We have a table ActorDirector(actor_id, director_id, timestamp).

We need to return all (actor_id, director_id) pairs where the actor has cooperated with the director at least three times.

Input and Output

Table	Schema
`ActorDirector`	`actor_id INT`, `director_id INT`, `timestamp INT`

Return a table with actor_id and director_id.

Examples

ActorDirector:
+----------+-------------+----------+
| actor_id | director_id | timestamp |
+----------+-------------+----------+
| 1        | 1           | 0        |
| 1        | 1           | 1        |
| 1        | 1           | 2        |
| 1        | 2           | 3        |
| 1        | 2           | 4        |
| 2        | 1           | 5        |
+----------+-------------+----------+

Actor 1 worked with director 1 three times.

Answer:

+----------+-------------+
| actor_id | director_id |
+----------+-------------+
| 1        | 1           |
+----------+-------------+

Key Insight

Group by the (actor_id, director_id) pair and count rows.
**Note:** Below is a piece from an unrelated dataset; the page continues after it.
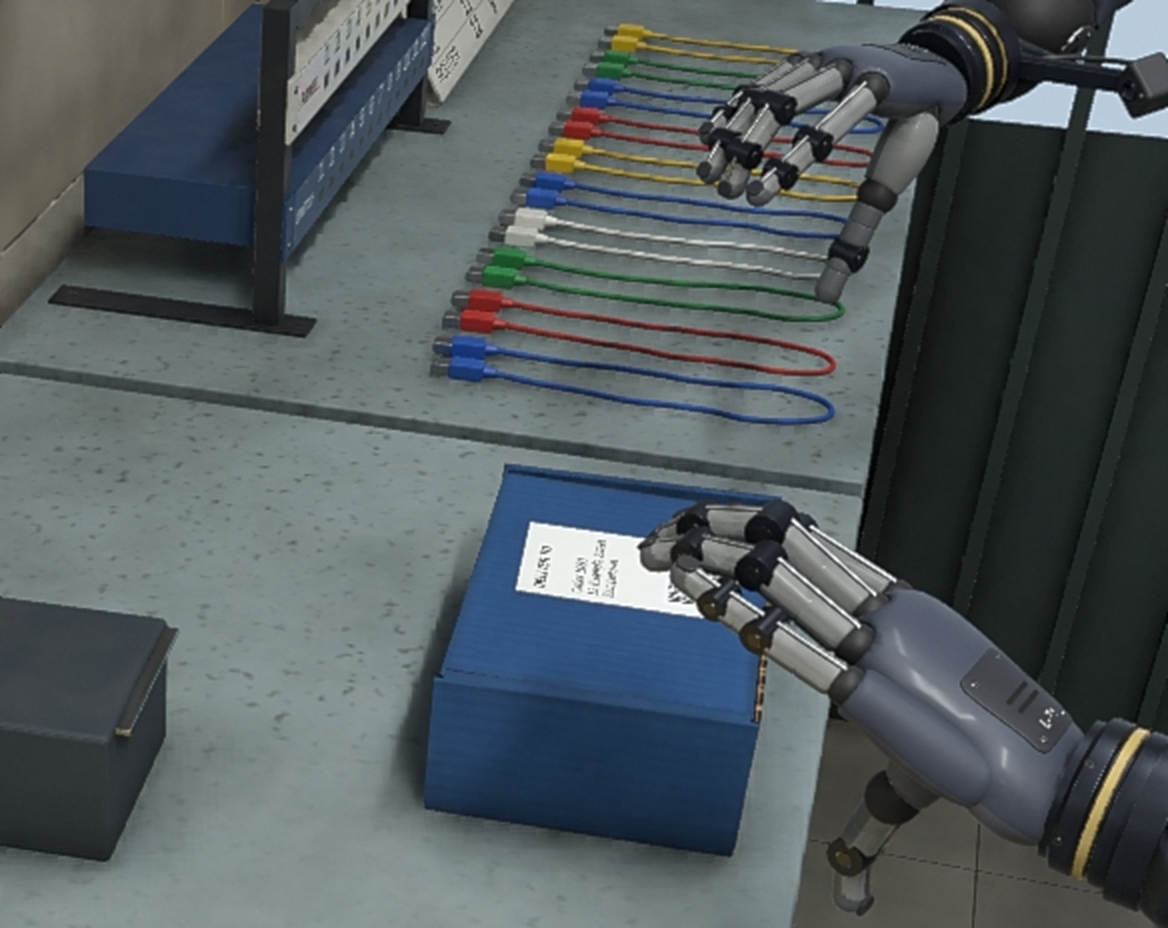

Filter where count ≥ 3.

Edge Cases

Match the aggregate to the question: use raw COUNT or SUM for rows/amounts, and COUNT(DISTINCT ...) only for unique entities.
Tie cases should return every qualifying row unless the statement asks for a single row.
For outer joins, keep filters on the joined table in the ON clause when unmatched rows must remain visible.

Common Pitfalls

Do not put aggregate filters in WHERE; use HAVING after GROUP BY.
When the answer needs all tied winners, avoid LIMIT 1 unless the statement explicitly asks for one row.

Implementation

SELECT actor_id, director_id
FROM ActorDirector
GROUP BY actor_id, director_id
HAVING COUNT(*) >= 3;

Code Explanation

GROUP BY actor_id, director_id groups each unique pair.

COUNT(*) counts the number of collaborations.

HAVING COUNT(*) >= 3 keeps only pairs with at least three collaborations.